Paris, début des années 1990. Sylvia Delaunais et Louis Schlessinger, la vingtaine, mettent à être des jeunes gens modernes une très plaisante mauvaise volonté. Ils n'ont ni le goût de la fête ni celui du bonheur et érigent l'indécision et l'inaccomplissement en règles de vie. Sylvia est agrégée de mathématiques par vocation et scénariste pour le cinéma par le hasard des mauvaises rencontres et des bonnes fortunes. Louis a renoncé à Polytechnique pour les joies plus incertaines de la critique cinématographique. Il en tient pour la politique des auteurs, Sylvia lui préfère celle des hauteurs, perdue dans un rêve mélancolique de vie, de mort et de neiges éternelles à Davos sur les traces des héros de La montagne magique, son roman d'élection. Les deux se rencontrent, se frôlent, s'envisagent, se promènent et se loupent avec une jolie constance. Il y aura des films à la Cinémathèque, des festivals en province, des voyages, des retours aux pays natals, quelques faux frères (des mères folles, aussi) et des mauvais génies. Toute une vie... Il leur faudra vingt ans, et autant de deuils, de rendez-vous ratés, de promesses non tenues, pour oser donner un nom à ce qui les sépare sans cesse et prendre enfin acte de leur échec.

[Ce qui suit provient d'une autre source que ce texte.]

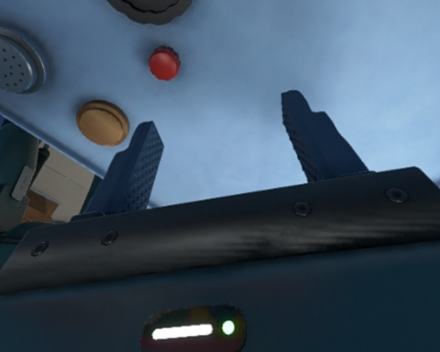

Vingt ans et plus de huit cents pages. Qui se dévorent à la vitesse à laquelle se consume la jeunesse. Va et dis-le aux chiens, l'impressionnant coup d'essai romanesque d'Isabelle Coudrier, est sans doute en cette rentrée française ce qu'il y a de plus proche de ce que les Anglo-Saxons appellent un "page turner". Education sentimentale en même temps que vaste chant d'amour (empêché, bien entendu), où l'ampleur et le classicisme de l'écriture servent les desseins lyriques de l'auteure, l'audace de son ambition romanesque. D'Isabelle Coudrier donc, on ne sait que peu de chose si ce n'est qu'elle fit ses armes de scénariste auprès du regretté Michel Béna et d'André Téchiné (soit ce que le cinéma français compte de mieux en matière d'élégies fiévreuses) et qu'elle a adapté Pierre Assouline et Dan Simmons, mais aussi, marque supplémentaire de goût, Yves Bichet et Nicolas Bréhal. Son livre est éblouissant de maîtrise, d'émotion, et d'une très curieuse tristesse allègre...
En décembre 1994, Isabelle Coudrier publiait dans la revue de cinéma Trafic (P.O.L) un beau texte intitulé "Encore une histoire d'amour". Oui, encore une.